In this difficult environment, a promise that microloans will be repaid can help keep them available. These "guarantees" are just about the easiest way idle money can be put to good use at a time when microfinace needs it.

Several microlenders already use guarantees from wealthy individuals as a way to get cheaper loans from commercial banks, that they then re-lend out as microfinance loans to the poor. Regular banks don't want the costs of getting involved in microlending but they will put up cash to a group if there's collateral. In that way, it's not much different from a home loan. The guarantors are a kind of non-donor, enabling microlending and poverty fighting without doing more than signing a promise to step up in the case of a default.

The Grameen Bank uses this technique a bit, as does Kiva, but the most explicit example is MicroCredit Enterprises, a nonprofit lender that has rounded up a group of 51 well-to-do folk who each sign a $1 million guarantee. Gary Ford, President of MicroCredit Enterprises, says that "in five-and-a-half years of existence... we've had one partial loss. The total cost to our guarantors was $7,600 per guarantor... And that's tax deductible." For some context, $1 million earns more than that in a single year sitting in a low interest savings account.

And in exchange, Ford says, "our guarantors have been able to help enough desperately poor people, mostly women, to fill a sports arena." As this scales, the risk dissipates even more. (MCE is looking for new millionaires if you know any.)

This is a smart plan because it opens the doors of impact investing to new socially motivated investors who might be too cautious to dive right in as well as a Mr. Moneybags who doesn't want to donate, nor even part with his hard earned fortune ever. He can use his money to guarantee microloans while it also earns interest, keeps his business running, or whatever. "You sign a piece of paper. You don't have to part with your assets," says Ford. But just like that, hundreds of thousands of dollars gets freed up for good.

"We take that piece of paper and go to a lender, which could be a bank or a foundation, and out of conservatism we only borrow half that amount, $500,000," Ford explains. Each guarantee is for a term of 18 months, but most people re-up after that. The connection to the recipient of a loan is by no means as direct as a donation to the Grameen Bank or even Kiva, which sends your money to a local microfinance institution, but if guarantees pull new money into the microfinance sector, it's a winning idea.

MCE has a significant due diligence operation to make sure the money goes to lenders seeking to alleviate poverty and doing it well.

Since the guarantors are getting their normal return on their money—because they still have it—they aren't looking for big profits from microlending. “This type of capital is more patient than the for-profit capital,” says Ayesha Wagle, the Senior Vice President in charge of lending at MicroCredit Enterprises. "So we are able to go into areas that other MFIs aren't." That could mean types of customers, or types of countries.

"Money doesn’t flow to where it should because of country risk," Wagle says.
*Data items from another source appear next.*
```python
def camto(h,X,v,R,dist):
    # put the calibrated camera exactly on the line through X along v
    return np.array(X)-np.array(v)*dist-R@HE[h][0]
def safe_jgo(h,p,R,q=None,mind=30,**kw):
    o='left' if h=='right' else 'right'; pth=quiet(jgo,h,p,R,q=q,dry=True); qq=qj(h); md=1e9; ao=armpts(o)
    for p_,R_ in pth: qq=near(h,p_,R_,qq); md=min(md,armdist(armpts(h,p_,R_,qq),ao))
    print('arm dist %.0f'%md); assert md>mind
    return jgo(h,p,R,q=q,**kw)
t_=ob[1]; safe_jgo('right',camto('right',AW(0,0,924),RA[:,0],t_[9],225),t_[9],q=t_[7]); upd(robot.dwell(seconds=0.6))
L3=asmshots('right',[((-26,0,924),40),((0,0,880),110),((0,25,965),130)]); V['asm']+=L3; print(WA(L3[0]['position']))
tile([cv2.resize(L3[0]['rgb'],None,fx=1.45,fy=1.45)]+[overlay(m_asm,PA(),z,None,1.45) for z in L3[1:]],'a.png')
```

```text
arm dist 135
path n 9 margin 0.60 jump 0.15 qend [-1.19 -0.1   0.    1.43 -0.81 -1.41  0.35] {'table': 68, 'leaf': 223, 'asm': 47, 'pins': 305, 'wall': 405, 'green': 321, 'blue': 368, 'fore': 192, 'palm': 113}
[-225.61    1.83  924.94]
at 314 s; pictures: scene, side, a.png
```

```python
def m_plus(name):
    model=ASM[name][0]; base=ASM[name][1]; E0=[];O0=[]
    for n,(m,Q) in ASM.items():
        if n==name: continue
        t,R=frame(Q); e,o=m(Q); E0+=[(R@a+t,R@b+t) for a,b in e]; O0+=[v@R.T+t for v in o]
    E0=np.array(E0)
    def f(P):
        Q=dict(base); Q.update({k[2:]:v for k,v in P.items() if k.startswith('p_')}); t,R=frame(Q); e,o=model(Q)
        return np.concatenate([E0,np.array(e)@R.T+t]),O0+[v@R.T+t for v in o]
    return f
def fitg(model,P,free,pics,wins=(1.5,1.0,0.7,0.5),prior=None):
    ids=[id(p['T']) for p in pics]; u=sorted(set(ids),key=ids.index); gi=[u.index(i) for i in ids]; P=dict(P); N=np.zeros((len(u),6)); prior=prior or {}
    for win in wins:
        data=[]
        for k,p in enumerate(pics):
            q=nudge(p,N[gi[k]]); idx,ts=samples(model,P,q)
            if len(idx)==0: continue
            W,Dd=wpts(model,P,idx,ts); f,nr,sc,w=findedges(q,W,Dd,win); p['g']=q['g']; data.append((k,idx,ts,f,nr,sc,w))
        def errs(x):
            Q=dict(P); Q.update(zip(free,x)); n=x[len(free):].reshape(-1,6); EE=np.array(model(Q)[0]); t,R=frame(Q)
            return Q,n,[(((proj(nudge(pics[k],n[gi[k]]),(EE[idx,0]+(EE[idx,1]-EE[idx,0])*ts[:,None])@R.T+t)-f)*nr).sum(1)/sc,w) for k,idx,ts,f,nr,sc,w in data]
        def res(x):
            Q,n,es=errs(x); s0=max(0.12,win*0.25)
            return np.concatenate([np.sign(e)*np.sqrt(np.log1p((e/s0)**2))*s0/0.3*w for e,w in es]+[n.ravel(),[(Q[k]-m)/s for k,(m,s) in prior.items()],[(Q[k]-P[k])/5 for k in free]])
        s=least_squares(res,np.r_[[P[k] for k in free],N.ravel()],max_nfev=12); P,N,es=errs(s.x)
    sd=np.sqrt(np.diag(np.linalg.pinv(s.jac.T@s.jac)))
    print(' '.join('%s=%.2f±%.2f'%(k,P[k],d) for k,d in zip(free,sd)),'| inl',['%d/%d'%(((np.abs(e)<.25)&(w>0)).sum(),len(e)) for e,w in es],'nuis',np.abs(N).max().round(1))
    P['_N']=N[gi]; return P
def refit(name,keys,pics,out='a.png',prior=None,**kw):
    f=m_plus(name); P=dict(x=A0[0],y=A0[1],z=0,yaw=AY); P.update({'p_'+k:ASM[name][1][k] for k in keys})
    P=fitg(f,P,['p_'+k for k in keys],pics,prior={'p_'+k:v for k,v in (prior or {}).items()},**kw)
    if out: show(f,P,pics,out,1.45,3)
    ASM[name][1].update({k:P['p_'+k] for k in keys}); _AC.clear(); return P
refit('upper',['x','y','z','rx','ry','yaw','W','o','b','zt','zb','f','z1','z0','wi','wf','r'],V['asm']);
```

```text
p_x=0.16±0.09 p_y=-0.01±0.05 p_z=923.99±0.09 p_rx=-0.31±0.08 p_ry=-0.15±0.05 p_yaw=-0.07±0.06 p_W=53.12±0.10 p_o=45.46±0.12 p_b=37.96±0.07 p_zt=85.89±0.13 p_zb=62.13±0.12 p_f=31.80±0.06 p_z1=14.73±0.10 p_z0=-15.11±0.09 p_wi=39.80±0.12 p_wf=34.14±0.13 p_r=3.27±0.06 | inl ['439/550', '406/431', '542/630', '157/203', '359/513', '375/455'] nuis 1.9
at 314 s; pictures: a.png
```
People don’t invest in Sierra Leone, for example, because of the risk of political upheaval." MCE is by no means the only group sending capital there for microlending, but the point is, the market isn't getting enough capital to Sierra Leone or unstable countries like it, in part, because more cautious capital stays away from high-risk, high-need markets that need money the most.

These kinds of concerns will only grow as the tumult in India and Bangladesh play out. Those were the model markets, the case studies of success in many ways. Now they are cautionary tales of accelerated expansion, on both financial and political fronts.

So new ways to overcome the risk in reaching the poorest potential borrowers will be especially welcome in the coming months and years. Expanding guarantor programs may be one way, Kiva style micro-donations from average people will be another. Other plans that leverage institutional investors may also come to the forefront. We'll be watching this impact investing sector grow and how it affects microfinance closely.

Image: courtesy of MicroCredit Enterprises. A borrower in Cambodia was able to expand her banana selling business because of a microloan.